Aus gesundheitlichen Gründen zog sich der Earl of Derby Anfang 1868 aus der Politik zurück. So öffnete sich eine Tür für Disraeli, als er von Königin Victoria als neuer Regierungschef bestellt wurde.

William Gladstone um 1890 (Fotografie: gemeinfrei)

Die erste Amtszeit Disraelis verlief relativ ereignislos. Über die Frage des Umgangs mit Irland zerbrach schließlich die Mehrheit der Konservativen. Bei der Wahl im Dezember 1868 erhielten die Liberalen unter Gladstone eine bedeutende Mehrheit. Disraeli widmete sich wieder dem Schreiben von Büchern und übernahm die Rolle des Oppositionsführers. Im Jahr 1872 starb dann seine Frau Sarah. Dies traf den sonst so taktisch denkenden und oft gar kühlen und reservierten Politiker sehr hart und veranlasste ihn, sich für eine gewisse Zeit aus dem politischen Kampf herauszuhalten. 

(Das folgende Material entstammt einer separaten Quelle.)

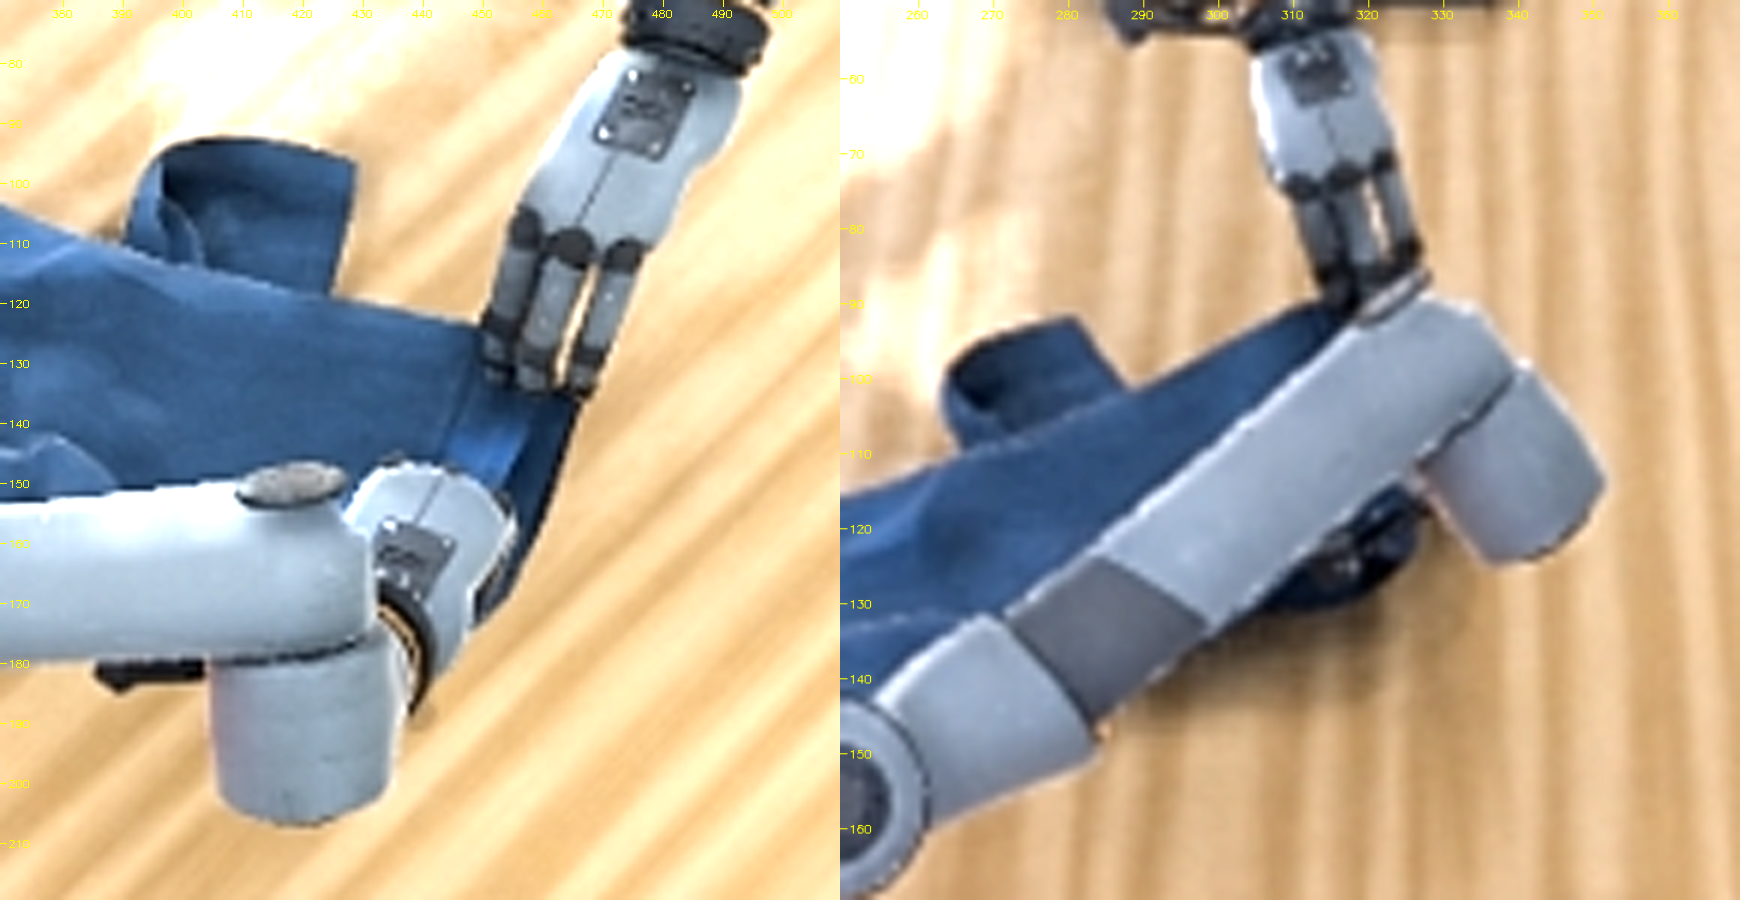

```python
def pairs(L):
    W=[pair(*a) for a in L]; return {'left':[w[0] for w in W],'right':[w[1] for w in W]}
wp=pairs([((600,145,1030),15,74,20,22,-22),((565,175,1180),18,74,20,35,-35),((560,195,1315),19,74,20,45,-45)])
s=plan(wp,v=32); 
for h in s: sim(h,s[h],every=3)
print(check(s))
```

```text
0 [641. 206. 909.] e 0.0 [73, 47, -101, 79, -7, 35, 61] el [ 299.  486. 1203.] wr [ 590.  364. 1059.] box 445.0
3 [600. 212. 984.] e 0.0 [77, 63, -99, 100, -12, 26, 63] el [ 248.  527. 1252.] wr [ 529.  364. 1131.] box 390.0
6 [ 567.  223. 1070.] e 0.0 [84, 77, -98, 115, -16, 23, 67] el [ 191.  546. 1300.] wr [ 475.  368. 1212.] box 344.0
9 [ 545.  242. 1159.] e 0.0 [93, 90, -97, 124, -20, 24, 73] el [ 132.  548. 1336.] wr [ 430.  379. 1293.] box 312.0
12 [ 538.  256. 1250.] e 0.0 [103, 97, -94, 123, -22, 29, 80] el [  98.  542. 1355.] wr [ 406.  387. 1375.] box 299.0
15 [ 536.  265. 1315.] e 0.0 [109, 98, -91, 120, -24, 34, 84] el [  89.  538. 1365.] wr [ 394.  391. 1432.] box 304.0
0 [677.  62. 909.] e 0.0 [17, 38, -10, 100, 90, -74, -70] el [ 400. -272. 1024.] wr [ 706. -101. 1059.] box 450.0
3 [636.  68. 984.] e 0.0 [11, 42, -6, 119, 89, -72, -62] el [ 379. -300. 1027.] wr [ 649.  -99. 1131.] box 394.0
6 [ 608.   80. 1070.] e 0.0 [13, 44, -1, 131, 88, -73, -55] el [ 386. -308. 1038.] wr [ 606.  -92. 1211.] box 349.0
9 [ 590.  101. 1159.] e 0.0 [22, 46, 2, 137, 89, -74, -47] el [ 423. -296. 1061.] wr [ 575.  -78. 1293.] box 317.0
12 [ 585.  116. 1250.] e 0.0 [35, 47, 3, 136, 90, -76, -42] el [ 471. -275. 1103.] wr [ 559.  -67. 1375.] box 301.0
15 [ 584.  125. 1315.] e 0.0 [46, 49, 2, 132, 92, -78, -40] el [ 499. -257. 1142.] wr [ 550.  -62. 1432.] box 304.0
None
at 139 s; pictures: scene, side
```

Eine neue Chance auf einen Kabinettsposten ergab sich aber bereits 1874. Die Regierung Gladstones stolperte über das gleiche Thema wie Disraeli: Irland. Gladstone trat die Flucht nach vorne an und rief Neuwahlen aus. Die Konservativen konnten 78 Mandate hinzugewinnen und verfügten über eine Mehrheit im Unterhaus. Disraeli zog wieder in Downing Street 10 ein.

One Nation Tory 

Der zentralste Begriff der Innenpolitik Disraelis sollte die Idee des „One Nation-Toryism“ werden. Damit beschrieb man die Verknüpfung zwischen einer klassischen konservativen Politik mit den Ansätzen einer moderneren Wirtschafts- und Sozialpolitik. Bisher waren die Tories vor allem eine Partei der ländlichen Elite gewesen. Diese traten für Themen wie den Schutz der englischen Kirche und der Krone oder die Stärkung des Empires ein. Schon ein Blick in die Romane Disraelis machte aber deutlich, dass er Konservatismus anders verstand.

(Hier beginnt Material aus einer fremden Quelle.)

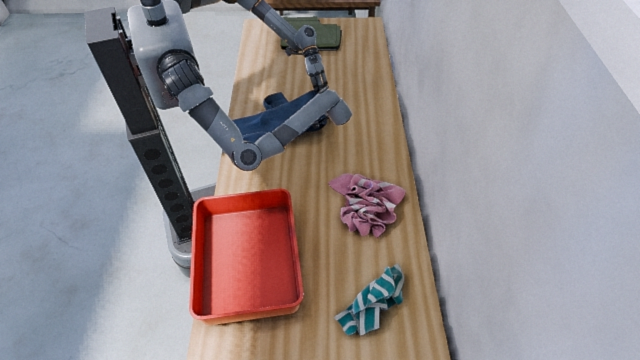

In seinen Romanen „Coningsby“ und „Sybil“ setzte er sich mit der grassierenden Armut in der britischen Arbeiterklasse auseinander und forderte eine Verbesserung ihrer Lebensbedingungen. Während seiner zweiten Amtszeit als Premier (1874-1880) konnte Disraeli Gesetze durchsetzen, die Arbeitern das Streikrecht gesetzlich sicherten und die verhinderten, dass Arbeitnehmer bereits für einen geringen Bruch ihres Arbeitsvertrages ins Gefängnis kommen konnten. Im Verhältnis zu den späteren Sozialreformen Bismarcks mögen diese Änderungen sehr überschaubar erscheinen. Für Großbritannien bedeuteten sie aber einen großen Umschwung im Arbeitsrecht.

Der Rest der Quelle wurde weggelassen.